Оставив кед в ячейке, Дуэйн перевалился через проволоку, чувствуя, как ее острые концы царапают живот, рухнул на мягкую землю на краю поля и покатился по стеблям, хватая ртом воздух.
Труповоз промчался мимо, вырвав с корнем столб, за который держался мальчик, и взметнув в воздух над ним обрывки проволоки, клочья травы и гравий.
Оглушенный, дрожащий от ужаса Дуэйн поднялся на колени. Фланелевая рубашка превратилась в лохмотья, из разодранной кожи на животе сочилась кровь, тонкими струйками стекая на брюки. Ладони были сплошь расцарапаны.
Грузовик выпрыгнул обратно на дорогу. Задние фары сверкнули, как красные глаза среди тучи пыли.
Дуэйн огляделся, отыскивая взглядом Витта – тот, все еще не оправившийся от падения, лежал через два ряда от него, – и снова перевел взгляд на дорогу. Красная громадина медленно разворачивалась. Грузовик зарылся носом в канаву на противоположной стороне дороги, задние колеса неистово крутились, словно мелкой дробью, стреляя во все стороны гравием, потом развернулся, на этот раз съехав задом в ту же канаву, нацелил бампер в сторону Дуэйна и ринулся вперед.

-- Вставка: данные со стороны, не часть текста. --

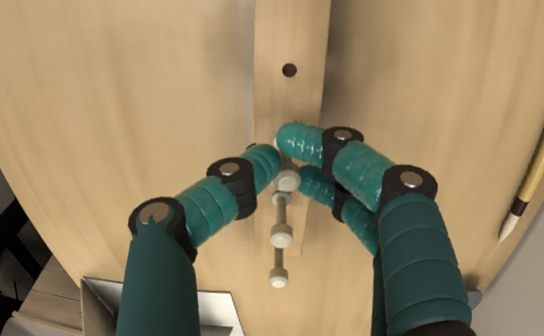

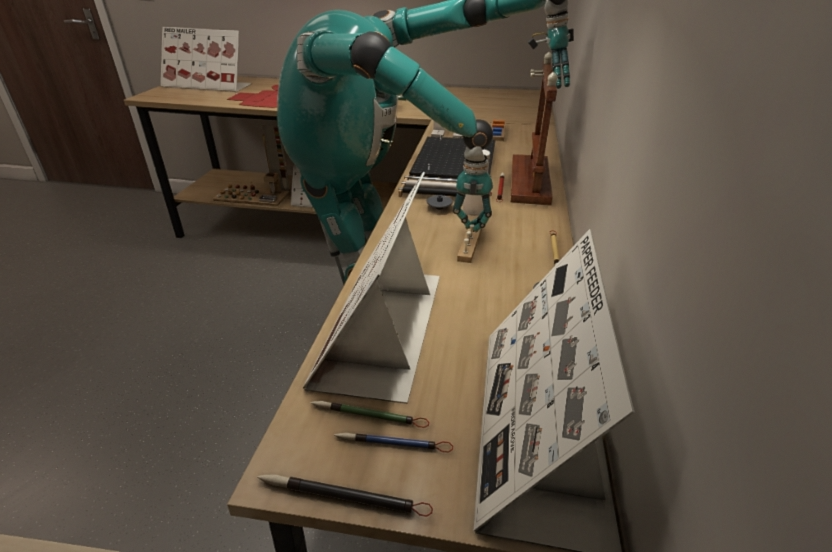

Спотыкаясь, виляя из стороны в сторону, Дуэйн бросился к Витту, подхватил его на руки и понесся по полю. Хвост колли волочился по невысоким колосьям.
Поле протянулось на целую милю к северу, в конце его виднелась еще одна ограда, возле которой росли несколько деревьев.

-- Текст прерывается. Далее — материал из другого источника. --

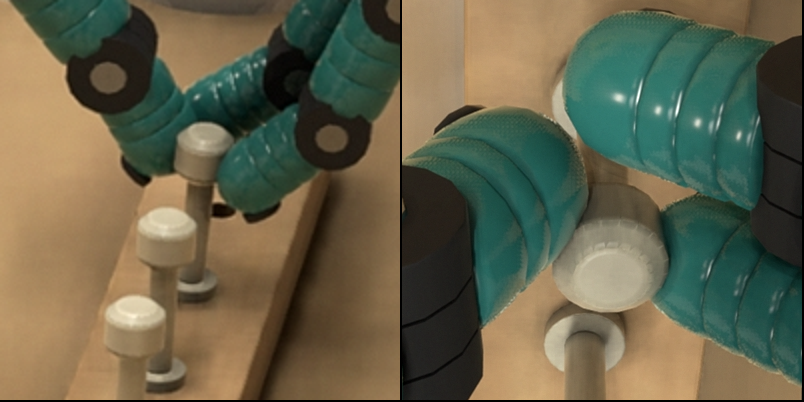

Дуэйн летел вперед без оглядки. Судя по раздававшимся за его спиной звукам, труповоз перескочил через канаву, прорвал сетку ограды и помчался по полю, подминая стебли и колесами перемешивая их с землей.
«Кажется, пару дней назад шел дождь…» – на бегу думал Дуэйн.

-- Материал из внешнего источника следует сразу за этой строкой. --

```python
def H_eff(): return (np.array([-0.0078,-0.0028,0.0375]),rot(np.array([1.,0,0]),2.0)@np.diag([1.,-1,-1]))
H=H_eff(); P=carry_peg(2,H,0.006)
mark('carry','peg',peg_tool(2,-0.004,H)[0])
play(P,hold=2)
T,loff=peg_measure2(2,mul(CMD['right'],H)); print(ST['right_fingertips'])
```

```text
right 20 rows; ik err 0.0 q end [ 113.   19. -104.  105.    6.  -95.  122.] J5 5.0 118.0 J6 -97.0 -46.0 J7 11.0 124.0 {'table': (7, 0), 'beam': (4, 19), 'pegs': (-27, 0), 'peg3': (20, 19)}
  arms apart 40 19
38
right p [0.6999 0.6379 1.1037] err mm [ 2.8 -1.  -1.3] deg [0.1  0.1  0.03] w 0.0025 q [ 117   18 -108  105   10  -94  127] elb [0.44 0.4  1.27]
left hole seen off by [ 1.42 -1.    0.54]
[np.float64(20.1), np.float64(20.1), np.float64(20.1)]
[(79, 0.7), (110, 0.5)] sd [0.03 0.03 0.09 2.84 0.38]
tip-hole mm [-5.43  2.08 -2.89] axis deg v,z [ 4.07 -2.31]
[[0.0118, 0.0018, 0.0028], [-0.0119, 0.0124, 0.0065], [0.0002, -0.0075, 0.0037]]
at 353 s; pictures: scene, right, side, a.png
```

Витт безвольно висел на его руках, и только судорожное подрагивание тела и едва уловимое движение ребер при дыхании свидетельствовали о том, что собака еще жива.
«Да, кажется, дождь шел два дня назад… – лихорадочно размышлял Дуэйн. – Верхние дюйм или два почвы, конечно, просохли и превратились в пыль, под ней… под ней должна быть жидкая грязь. Господи, пожалуйста, сделай так, чтоб там была грязь!»
А грузовик тем временем несся по полю, словно огромный разъяренный зверь, преследующий свою жертву. Дуэйн слышал скрежет дифференциала и скрип шестеренок, отчетливо ощущал запах мертвой плоти.
Дуэйн все бежал и бежал по полю.
«Может, стоит остановиться, повернуться лицом к этой чертовой машине и в последний момент нырнуть в сторону, как ловкий матадор, а потом попытаться обежать грузовик сзади, подобрать с земли какой-нибудь камень и швырнуть в ветровое стекло?» – промелькнуло в голове.
Но Дуэйн тут же отказался от этой затеи: не такой уж он проворный, и вдобавок Витт очень тяжелый. Нет, ничего не выйдет…
Он продолжал бежать.
Грузовик ревел футах в сорока позади него… Затем в двадцати… В пятнадцати…
Силы мальчика были на исходе. Бежать он уже не мог и просто пошел, стараясь шагать как можно шире. Стебли хлестали его по лодыжкам и коленям, шерсть колли покрылась пыльцой цветущих колосьев. Преодолевая очередную борозду, Дуэйн почувствовал под ногами сырость и вязкую грязь и догадался, что это одна из ирригационных канав. Он упорно шел вперед.
Рев двигателя за спиной сменился воем, а потом превратился в отвратительный визг.
Мальчик обернулся. Грузовик стоял, накренившись под каким-то странным углом. Задние левые колеса прокручивались вхолостую. Комья земли и обрывки стеблей дугой разлетались в разные стороны.
Дуэйн вновь поплелся вперед, раздвигая те стебли, которые могли попасть собаке в глаза. Когда он снова оглянулся, расстояние между ним и машиной было уже футов сто. Безнадежно застрявший в грязи труповоз по-прежнему стоял накренившись. Колеса буксовали, мотор натужно ревел, корпус машины трясся, дергался туда-сюда, но не двигался с места.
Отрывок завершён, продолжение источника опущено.